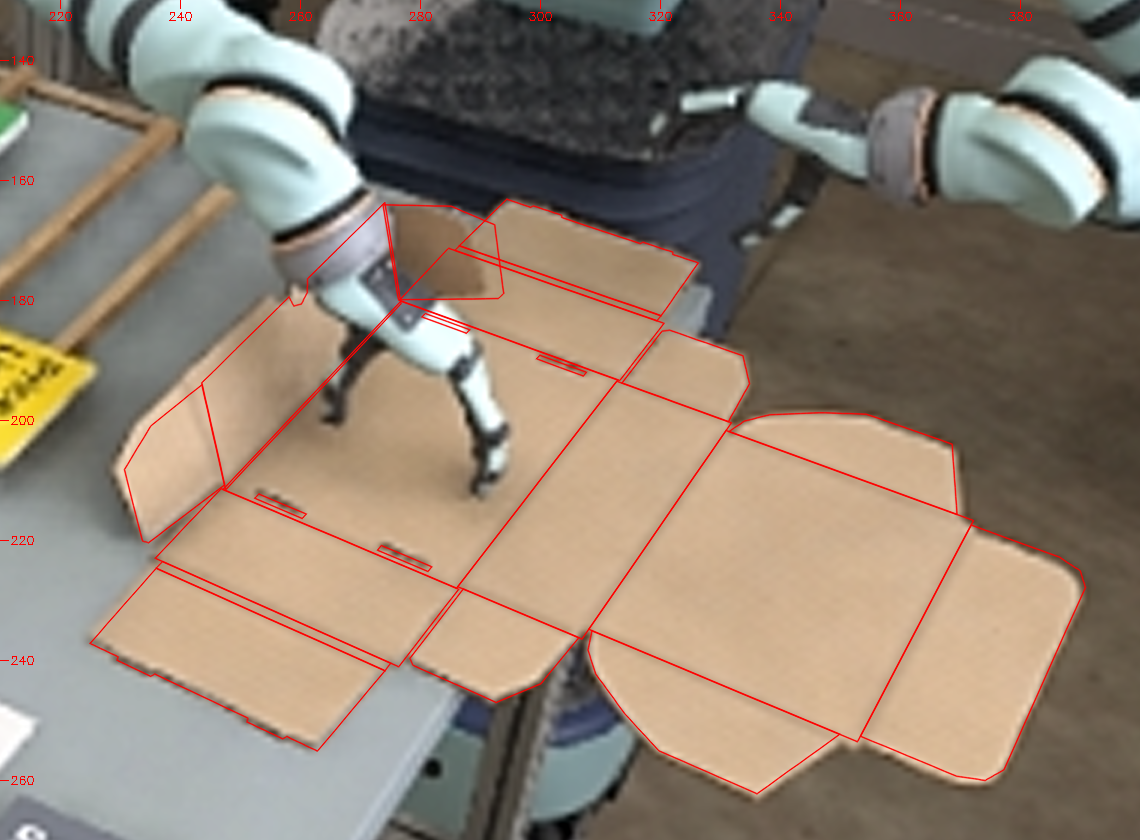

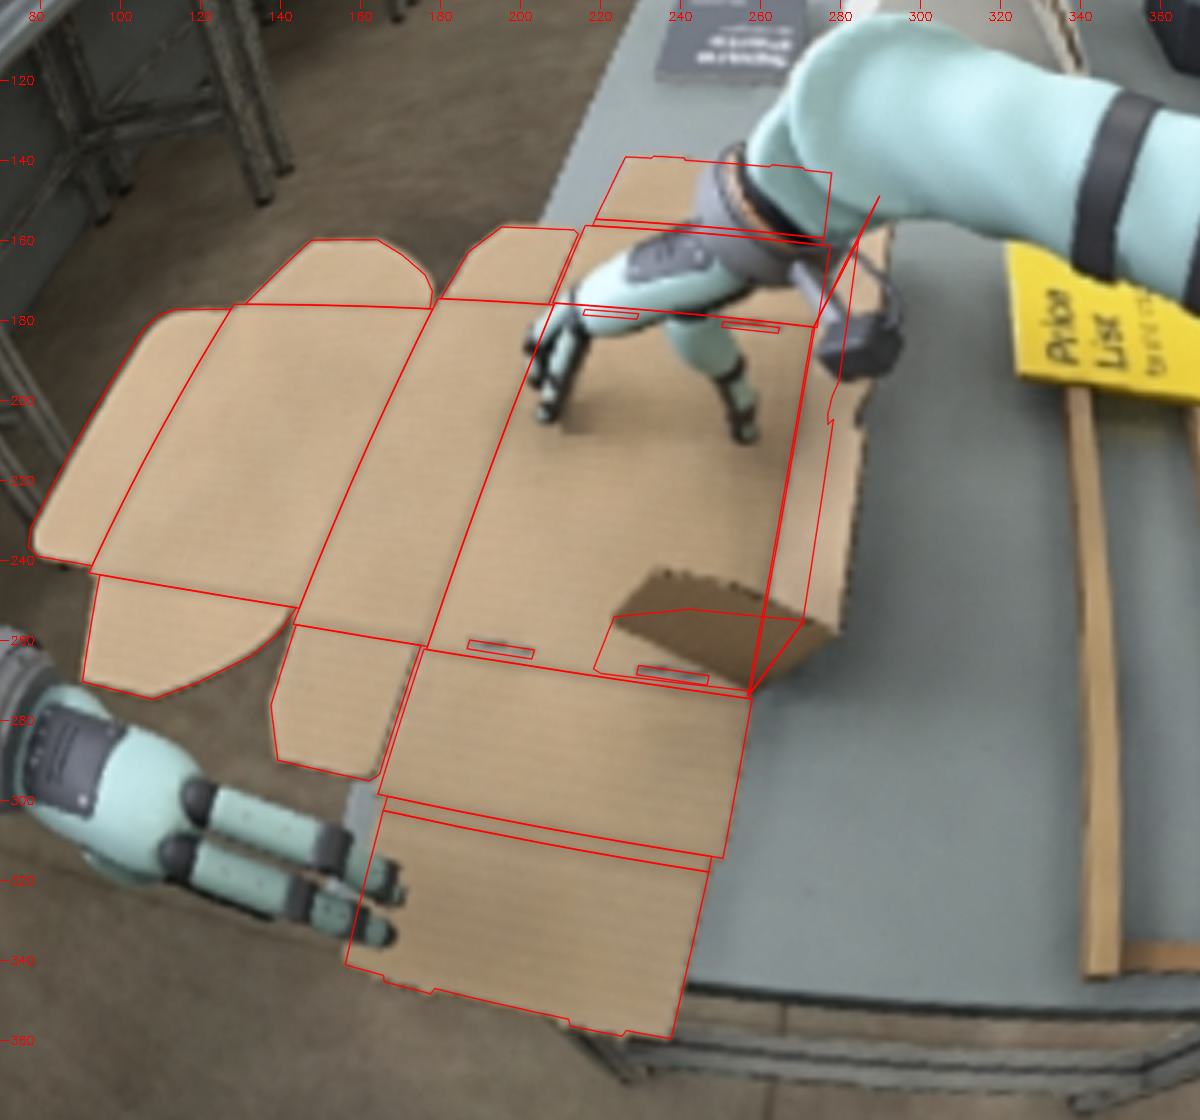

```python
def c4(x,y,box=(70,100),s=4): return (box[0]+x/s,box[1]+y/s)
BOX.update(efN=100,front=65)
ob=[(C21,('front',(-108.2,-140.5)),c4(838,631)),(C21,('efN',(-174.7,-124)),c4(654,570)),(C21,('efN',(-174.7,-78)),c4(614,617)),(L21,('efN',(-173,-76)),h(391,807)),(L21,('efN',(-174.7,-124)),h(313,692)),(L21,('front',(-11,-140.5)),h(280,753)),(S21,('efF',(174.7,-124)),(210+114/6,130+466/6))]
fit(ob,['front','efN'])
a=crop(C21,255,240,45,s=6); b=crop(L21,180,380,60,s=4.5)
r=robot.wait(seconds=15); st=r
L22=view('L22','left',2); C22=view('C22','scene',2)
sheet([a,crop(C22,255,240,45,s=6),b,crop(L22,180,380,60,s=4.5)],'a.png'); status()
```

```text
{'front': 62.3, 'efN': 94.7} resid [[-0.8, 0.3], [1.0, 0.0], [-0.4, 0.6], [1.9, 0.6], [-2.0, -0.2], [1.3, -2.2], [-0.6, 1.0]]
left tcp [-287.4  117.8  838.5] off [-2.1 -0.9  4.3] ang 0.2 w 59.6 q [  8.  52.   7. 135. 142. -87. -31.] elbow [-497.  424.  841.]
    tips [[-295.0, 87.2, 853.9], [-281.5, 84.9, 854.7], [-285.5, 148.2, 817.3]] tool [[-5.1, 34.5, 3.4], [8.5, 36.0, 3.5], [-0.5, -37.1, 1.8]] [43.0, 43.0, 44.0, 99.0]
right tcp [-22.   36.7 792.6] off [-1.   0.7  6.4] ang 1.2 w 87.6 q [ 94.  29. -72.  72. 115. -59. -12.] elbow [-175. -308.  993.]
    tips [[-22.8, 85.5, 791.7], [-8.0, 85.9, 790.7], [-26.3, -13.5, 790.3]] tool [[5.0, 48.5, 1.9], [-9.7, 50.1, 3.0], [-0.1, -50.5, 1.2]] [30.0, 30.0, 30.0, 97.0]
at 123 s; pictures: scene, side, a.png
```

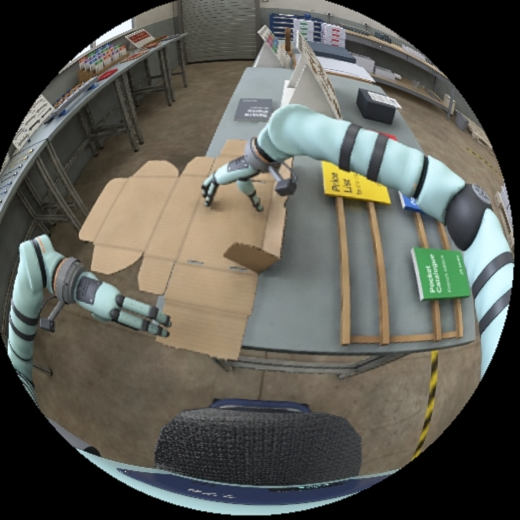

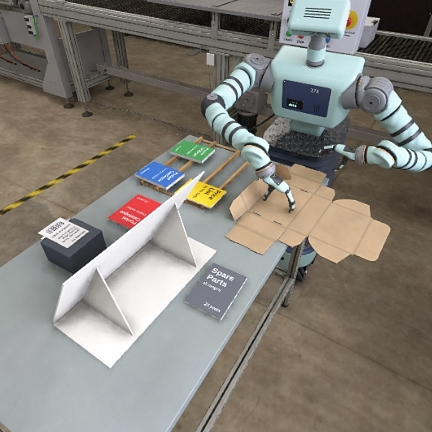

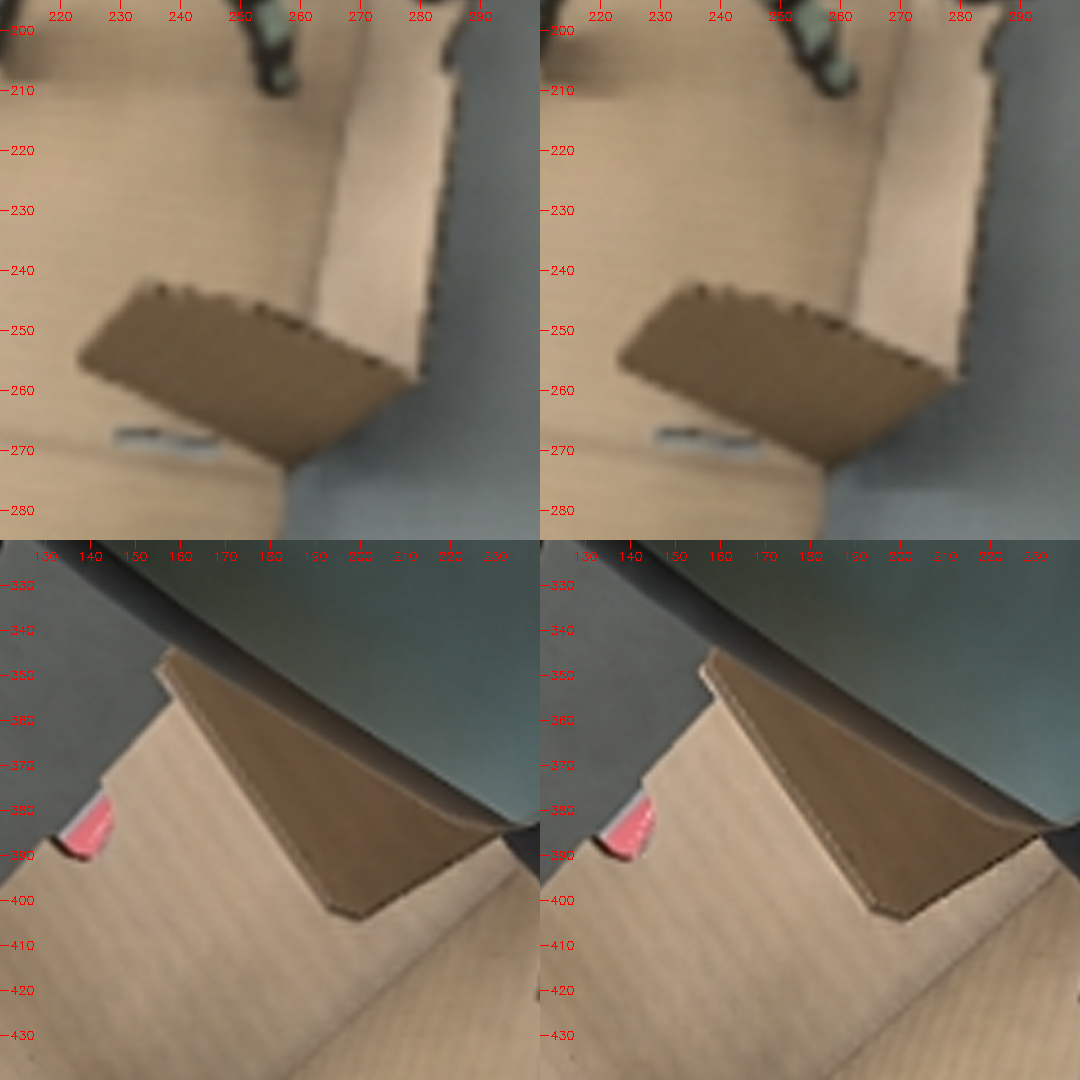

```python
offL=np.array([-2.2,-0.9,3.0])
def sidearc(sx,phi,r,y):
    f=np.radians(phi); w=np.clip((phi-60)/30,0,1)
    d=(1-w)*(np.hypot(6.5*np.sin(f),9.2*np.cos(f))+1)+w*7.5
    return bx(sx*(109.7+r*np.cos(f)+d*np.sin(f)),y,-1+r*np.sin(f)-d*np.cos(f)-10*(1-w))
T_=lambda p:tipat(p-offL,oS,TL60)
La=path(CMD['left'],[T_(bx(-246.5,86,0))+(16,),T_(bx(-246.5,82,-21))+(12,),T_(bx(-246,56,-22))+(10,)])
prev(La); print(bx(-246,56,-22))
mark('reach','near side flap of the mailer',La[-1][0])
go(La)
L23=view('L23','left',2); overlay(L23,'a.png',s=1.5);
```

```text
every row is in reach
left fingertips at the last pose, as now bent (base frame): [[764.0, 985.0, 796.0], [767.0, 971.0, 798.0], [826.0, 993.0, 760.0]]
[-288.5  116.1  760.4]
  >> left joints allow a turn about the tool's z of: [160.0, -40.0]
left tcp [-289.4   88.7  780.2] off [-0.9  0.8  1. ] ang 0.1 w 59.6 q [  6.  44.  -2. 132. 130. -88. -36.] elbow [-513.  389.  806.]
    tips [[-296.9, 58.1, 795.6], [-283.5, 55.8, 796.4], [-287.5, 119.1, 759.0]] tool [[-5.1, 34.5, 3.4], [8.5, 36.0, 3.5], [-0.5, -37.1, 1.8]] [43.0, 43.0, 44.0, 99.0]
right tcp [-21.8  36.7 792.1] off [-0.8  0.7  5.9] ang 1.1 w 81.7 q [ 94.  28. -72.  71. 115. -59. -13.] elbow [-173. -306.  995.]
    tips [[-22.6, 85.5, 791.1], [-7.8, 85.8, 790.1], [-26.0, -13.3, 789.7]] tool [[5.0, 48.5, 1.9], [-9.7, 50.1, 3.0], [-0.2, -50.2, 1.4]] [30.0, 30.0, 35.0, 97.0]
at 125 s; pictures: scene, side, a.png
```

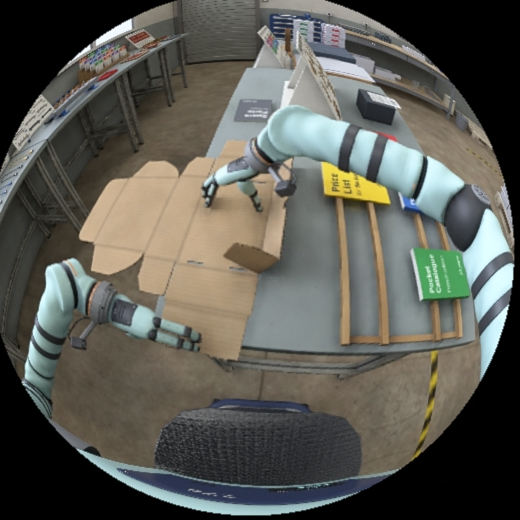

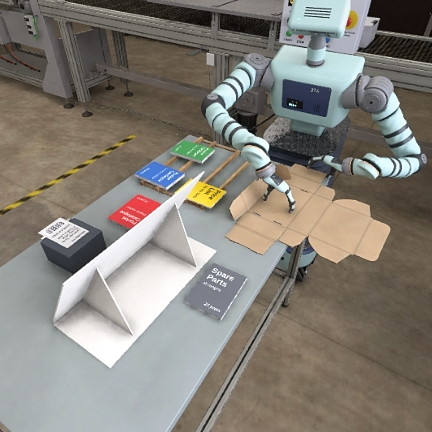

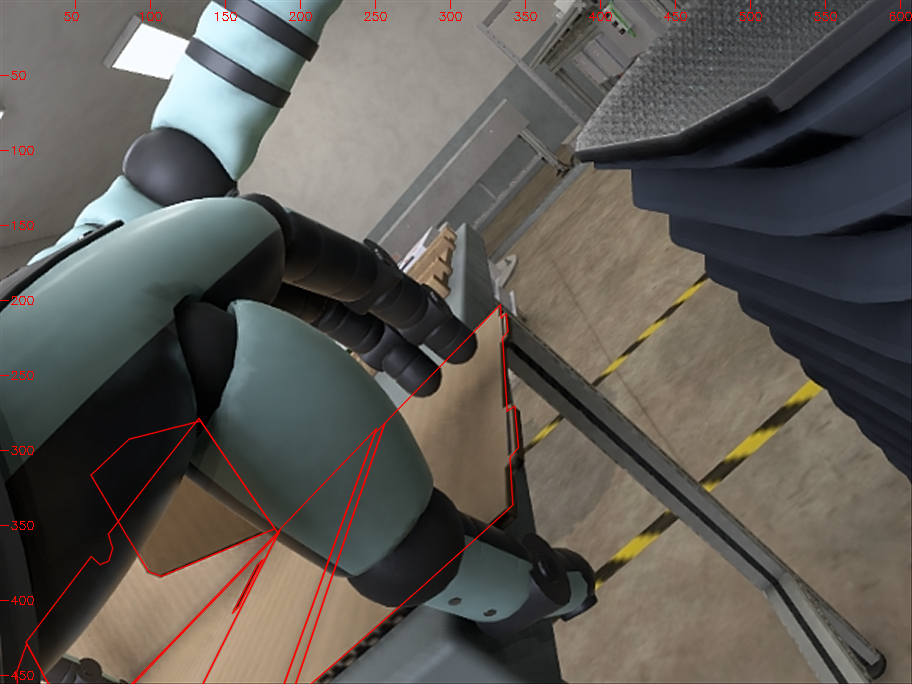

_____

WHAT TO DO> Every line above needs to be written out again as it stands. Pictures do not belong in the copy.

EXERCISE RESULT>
```python
def c4(x,y,box=(70,100),s=4): return (box[0]+x/s,box[1]+y/s)
BOX.update(efN=100,front=65)
ob=[(C21,('front',(-108.2,-140.5)),c4(838,631)),(C21,('efN',(-174.7,-124)),c4(654,570)),(C21,('efN',(-174.7,-78)),c4(614,617)),(L21,('efN',(-173,-76)),h(391,807)),(L21,('efN',(-174.7,-124)),h(313,692)),(L21,('front',(-11,-140.5)),h(280,753)),(S21,('efF',(174.7,-124)),(210+114/6,130+466/6))]
fit(ob,['front','efN'])
a=crop(C21,255,240,45,s=6); b=crop(L21,180,380,60,s=4.5)
r=robot.wait(seconds=15); st=r
L22=view('L22','left',2); C22=view('C22','scene',2)
sheet([a,crop(C22,255,240,45,s=6),b,crop(L22,180,380,60,s=4.5)],'a.png'); status()
```

```text
{'front': 62.3, 'efN': 94.7} resid [[-0.8, 0.3], [1.0, 0.0], [-0.4, 0.6], [1.9, 0.6], [-2.0, -0.2], [1.3, -2.2], [-0.6, 1.0]]
left tcp [-287.4  117.8  838.5] off [-2.1 -0.9  4.3] ang 0.2 w 59.6 q [  8.  52.   7. 135. 142. -87. -31.] elbow [-497.  424.  841.]
    tips [[-295.0, 87.2, 853.9], [-281.5, 84.9, 854.7], [-285.5, 148.2, 817.3]] tool [[-5.1, 34.5, 3.4], [8.5, 36.0, 3.5], [-0.5, -37.1, 1.8]] [43.0, 43.0, 44.0, 99.0]
right tcp [-22.   36.7 792.6] off [-1.   0.7  6.4] ang 1.2 w 87.6 q [ 94.  29. -72.  72. 115. -59. -12.] elbow [-175. -308.  993.]
    tips [[-22.8, 85.5, 791.7], [-8.0, 85.9, 790.7], [-26.3, -13.5, 790.3]] tool [[5.0, 48.5, 1.9], [-9.7, 50.1, 3.0], [-0.1, -50.5, 1.2]] [30.0, 30.0, 30.0, 97.0]
at 123 s; pictures: scene, side, a.png
```




```python
offL=np.array([-2.2,-0.9,3.0])
def sidearc(sx,phi,r,y):
    f=np.radians(phi); w=np.clip((phi-60)/30,0,1)
    d=(1-w)*(np.hypot(6.5*np.sin(f),9.2*np.cos(f))+1)+w*7.5
    return bx(sx*(109.7+r*np.cos(f)+d*np.sin(f)),y,-1+r*np.sin(f)-d*np.cos(f)-10*(1-w))
T_=lambda p:tipat(p-offL,oS,TL60)
La=path(CMD['left'],[T_(bx(-246.5,86,0))+(16,),T_(bx(-246.5,82,-21))+(12,),T_(bx(-246,56,-22))+(10,)])
prev(La); print(bx(-246,56,-22))
mark('reach','near side flap of the mailer',La[-1][0])
go(La)
L23=view('L23','left',2); overlay(L23,'a.png',s=1.5);
```

```text
every row is in reach
left fingertips at the last pose, as now bent (base frame): [[764.0, 985.0, 796.0], [767.0, 971.0, 798.0], [826.0, 993.0, 760.0]]
[-288.5  116.1  760.4]
  >> left joints allow a turn about the tool's z of: [160.0, -40.0]
left tcp [-289.4   88.7  780.2] off [-0.9  0.8  1. ] ang 0.1 w 59.6 q [  6.  44.  -2. 132. 130. -88. -36.] elbow [-513.  389.  806.]
    tips [[-296.9, 58.1, 795.6], [-283.5, 55.8, 796.4], [-287.5, 119.1, 759.0]] tool [[-5.1, 34.5, 3.4], [8.5, 36.0, 3.5], [-0.5, -37.1, 1.8]] [43.0, 43.0, 44.0, 99.0]
right tcp [-21.8  36.7 792.1] off [-0.8  0.7  5.9] ang 1.1 w 81.7 q [ 94.  28. -72.  71. 115. -59. -13.] elbow [-173. -306.  995.]
    tips [[-22.6, 85.5, 791.1], [-7.8, 85.8, 790.1], [-26.0, -13.3, 789.7]] tool [[5.0, 48.5, 1.9], [-9.7, 50.1, 3.0], [-0.2, -50.2, 1.4]] [30.0, 30.0, 35.0, 97.0]
at 125 s; pictures: scene, side, a.png
```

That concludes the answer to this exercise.